Let’s open a can of worms, shall we? Lance Armstrong is going to be racing here in my town this coming Sunday in the Half Full triathlon. For those of you who don’t know, the Half Full is a Rev3 event in the neighborhood of a 70.3 distance (more on that in a minute) that supports the Ulman Cancer Fund for Young Adults.
Now, we all know that Lance has been banned from any event governed by the USADA (U.S. Anti-Doping Agency). As a result of this, he was recently refused entry into the Chicago Marathon, among other events. The Half Full was formerly a USAT (U.S.A. Triathlon) sanctioned event, an organization that the USADA oversees. But in order to have Lance participate in Half Full, the Ulman Fund dropped the USAT sanctioning and partnered with another agency for race insurance.
As you can imagine, both the move to bring Lance to the event, and to “break up” with USAT for the event had a few athletes’ noses out of joint. But here’s the thing: the mission of the Half Full triathlon has and always will be to raise funds for young adults with cancer. Period.
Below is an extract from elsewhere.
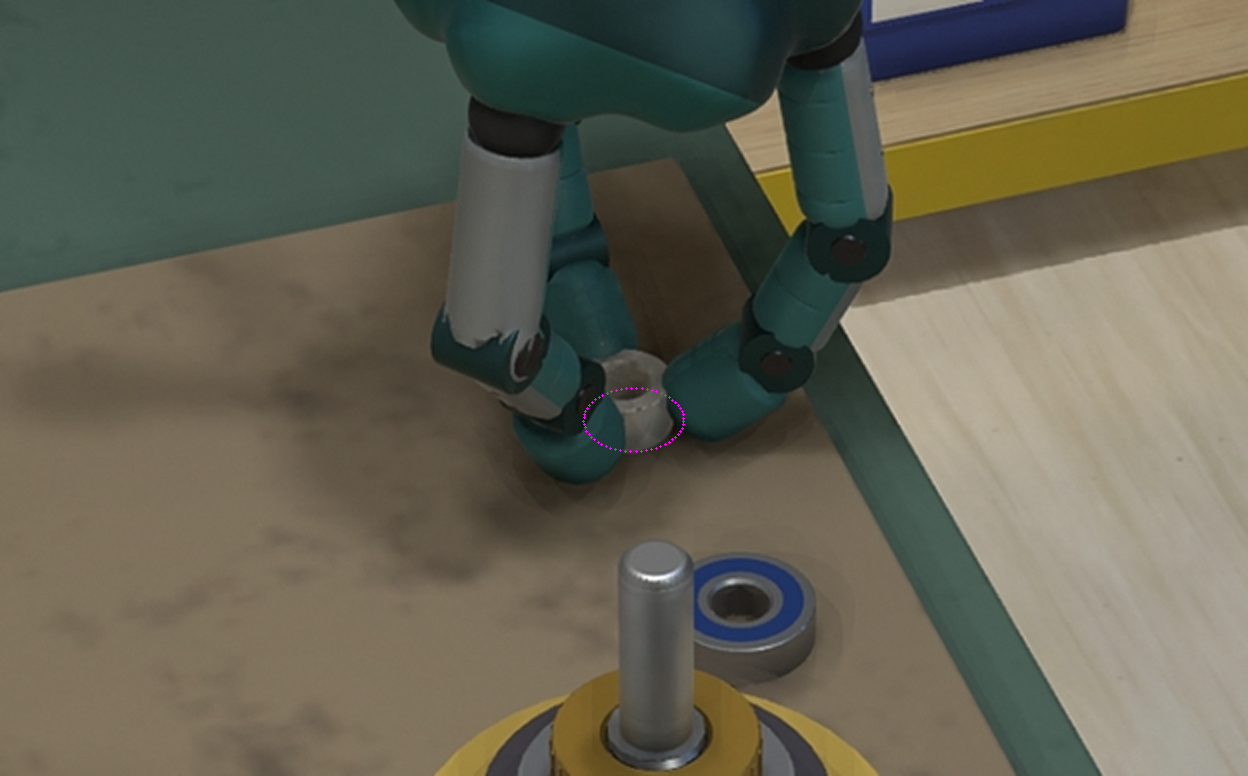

That’s the reason behind the 70-mile distance, not a 70.3–70 stands for the 70,000 young adults affected by cancer each year. Yes, Ulman puts on a spectacular race event for those seeking it. But if the organization wanted to find a way to up the fundraising quotient, it found it in Lance Armstrong. The day after announcing he would participate, registration took a 200-person jump. A couple of athletes pulled out, but at the end of the day, the Ulman Fund, and those it serves, win.
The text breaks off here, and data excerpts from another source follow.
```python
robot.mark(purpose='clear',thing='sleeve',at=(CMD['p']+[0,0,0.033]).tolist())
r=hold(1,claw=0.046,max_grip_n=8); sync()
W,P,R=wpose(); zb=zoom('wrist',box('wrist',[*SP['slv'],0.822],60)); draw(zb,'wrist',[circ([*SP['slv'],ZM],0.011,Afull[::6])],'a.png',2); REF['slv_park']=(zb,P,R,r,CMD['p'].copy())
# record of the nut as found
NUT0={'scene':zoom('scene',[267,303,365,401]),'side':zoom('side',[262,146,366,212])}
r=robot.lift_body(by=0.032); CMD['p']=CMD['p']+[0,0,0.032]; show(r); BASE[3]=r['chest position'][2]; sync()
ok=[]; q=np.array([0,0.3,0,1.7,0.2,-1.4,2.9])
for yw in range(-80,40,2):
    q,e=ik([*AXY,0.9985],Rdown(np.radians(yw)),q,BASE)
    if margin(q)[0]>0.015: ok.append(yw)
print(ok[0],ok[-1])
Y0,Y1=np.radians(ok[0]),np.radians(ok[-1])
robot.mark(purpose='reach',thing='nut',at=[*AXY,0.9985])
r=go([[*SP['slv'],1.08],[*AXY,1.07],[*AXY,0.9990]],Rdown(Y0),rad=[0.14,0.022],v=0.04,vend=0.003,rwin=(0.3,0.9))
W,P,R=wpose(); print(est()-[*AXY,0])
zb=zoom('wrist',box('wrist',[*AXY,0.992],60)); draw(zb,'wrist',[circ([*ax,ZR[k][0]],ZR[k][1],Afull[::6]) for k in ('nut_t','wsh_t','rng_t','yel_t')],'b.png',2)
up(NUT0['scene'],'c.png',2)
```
As someone who lives in the midst of the Ulman Fund community–its presence is huge here–I applaud the move to bring Lance to town. Cancer sucks, maybe even more so when it affects someone in the prime of his/her life, who may or may not have insurance, and who might not have a good support system. The Ulman Fund fills in those gaps, and if having Lance race here helps that many more young adults, then by all means, let him participate.
What are your thoughts? Should Lance have a place in a race when it benefits an organization like Ulman Fund?